Oh, well. That’s nice and precise, isn’t it. Hard to see how anyone could ever quibble over those terms.
Most of these quotes nicked from Newsarama’s excellent summary of what this dreadful law could mean for comics (“Best-case scenario—some kids may not get their hands on a Penthouse. Worst case—every single comic book retailer in the state is brought up on charges by the close of business Thursday”). There’s also the possibility that bookstores and libraries will have to set up “adults-only” sections, behind which they can hide such dangerous material as Of Mice and Men. And every librarian and small retailer in the state will have to stay up late with all their new acquisitions, vetting them, trying to figure out if some “average” Arkansas cop with an axe to grind, or DA with an election coming up, if one of them walks into the store and sees this out where minors can view it, will it land me in a ruinous lawsuit?
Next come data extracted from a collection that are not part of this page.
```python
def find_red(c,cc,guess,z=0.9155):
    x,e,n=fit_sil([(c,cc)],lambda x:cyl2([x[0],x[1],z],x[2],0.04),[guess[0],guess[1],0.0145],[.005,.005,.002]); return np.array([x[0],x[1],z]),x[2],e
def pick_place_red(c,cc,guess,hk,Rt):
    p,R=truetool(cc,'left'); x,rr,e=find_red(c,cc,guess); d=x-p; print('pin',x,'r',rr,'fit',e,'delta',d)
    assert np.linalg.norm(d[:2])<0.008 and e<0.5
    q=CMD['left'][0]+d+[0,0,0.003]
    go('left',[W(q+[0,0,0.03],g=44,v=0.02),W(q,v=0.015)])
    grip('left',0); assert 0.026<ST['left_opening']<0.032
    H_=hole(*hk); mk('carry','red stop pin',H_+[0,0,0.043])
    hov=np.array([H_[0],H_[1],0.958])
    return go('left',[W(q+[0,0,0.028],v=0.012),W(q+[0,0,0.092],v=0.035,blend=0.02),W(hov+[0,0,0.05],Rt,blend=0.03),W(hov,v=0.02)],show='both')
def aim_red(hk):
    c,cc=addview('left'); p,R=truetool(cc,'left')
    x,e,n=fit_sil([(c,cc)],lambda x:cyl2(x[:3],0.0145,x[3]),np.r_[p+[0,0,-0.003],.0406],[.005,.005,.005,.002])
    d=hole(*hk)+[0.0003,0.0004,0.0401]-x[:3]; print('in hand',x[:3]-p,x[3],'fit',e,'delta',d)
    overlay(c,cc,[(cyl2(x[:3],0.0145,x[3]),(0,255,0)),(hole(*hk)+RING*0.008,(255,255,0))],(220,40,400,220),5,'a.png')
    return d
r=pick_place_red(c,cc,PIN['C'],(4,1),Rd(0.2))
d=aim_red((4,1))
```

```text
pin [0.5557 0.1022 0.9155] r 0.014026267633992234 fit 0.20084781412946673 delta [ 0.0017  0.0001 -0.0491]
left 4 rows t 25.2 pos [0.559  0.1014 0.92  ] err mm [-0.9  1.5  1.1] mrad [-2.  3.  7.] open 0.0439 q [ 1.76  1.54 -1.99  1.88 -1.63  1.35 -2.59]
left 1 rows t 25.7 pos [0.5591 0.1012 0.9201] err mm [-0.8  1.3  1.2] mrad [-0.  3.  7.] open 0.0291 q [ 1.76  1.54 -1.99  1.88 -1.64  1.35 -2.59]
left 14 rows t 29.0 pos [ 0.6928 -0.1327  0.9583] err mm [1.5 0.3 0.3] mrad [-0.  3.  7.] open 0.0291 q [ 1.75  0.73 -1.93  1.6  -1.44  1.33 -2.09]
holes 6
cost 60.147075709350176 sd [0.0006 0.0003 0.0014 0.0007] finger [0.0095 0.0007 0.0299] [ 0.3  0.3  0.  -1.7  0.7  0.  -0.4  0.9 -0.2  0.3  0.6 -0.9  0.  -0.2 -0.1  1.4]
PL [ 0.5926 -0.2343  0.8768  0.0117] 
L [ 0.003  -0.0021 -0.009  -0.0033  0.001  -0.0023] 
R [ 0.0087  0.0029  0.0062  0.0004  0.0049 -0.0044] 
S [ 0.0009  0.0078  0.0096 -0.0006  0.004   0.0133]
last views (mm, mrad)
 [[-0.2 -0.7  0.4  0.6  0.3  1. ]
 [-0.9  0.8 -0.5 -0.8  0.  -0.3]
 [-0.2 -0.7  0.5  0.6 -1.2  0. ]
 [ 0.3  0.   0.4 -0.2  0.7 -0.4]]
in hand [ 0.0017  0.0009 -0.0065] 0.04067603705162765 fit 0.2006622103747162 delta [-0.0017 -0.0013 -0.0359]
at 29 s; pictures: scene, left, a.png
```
The ACLU is on the case, of course. The Times-Record has some coverage, and also includes some choice quotes from the sponsor of Act 858, Rep. Kevin Anderson (R [of course!]-Rogers), who calls it a “parents’ rights bill”:
The intent was not to make any dramatic conflicts or limitations in folks’ rights or consumer’s rights. The intent was to get it out of the reach of minors. I tried to take a common-sense approach to addressing the problem to make sure parents’ rights are protected without dramatically affecting the right to free speech.
Kevin? Buddy? Word of advice? You want to avoid dramatic conflicts and limitations in folks’ First Amendment rights, you know what? You don’t pass dumbass laws like this. Okay? You have a problem with your kid seeing whatever-it-is you see on comic books that’s harmful to minors? Don’t let your kid go to comic book shops. Don’t want your kid seeing the Dixie Chicks naked on the cover of Entertainment Weekly? Keep your kid away from magazine racks. Uncomfortable with the idea of your kid picking up new ideas from books you haven’t approved? Forbid your own damn kid from going into bookstores and libraries. Leave the rest of us alone, okay? I don’t care how “pure” your intentions are, you don’t pass a sweeping law aimed at censoring reality and the way we look at it and talk about it with each other in support of your own stunted, futile, horribly limited idea of protecting minors and then get to claim you “tried to take a common-sense approach.”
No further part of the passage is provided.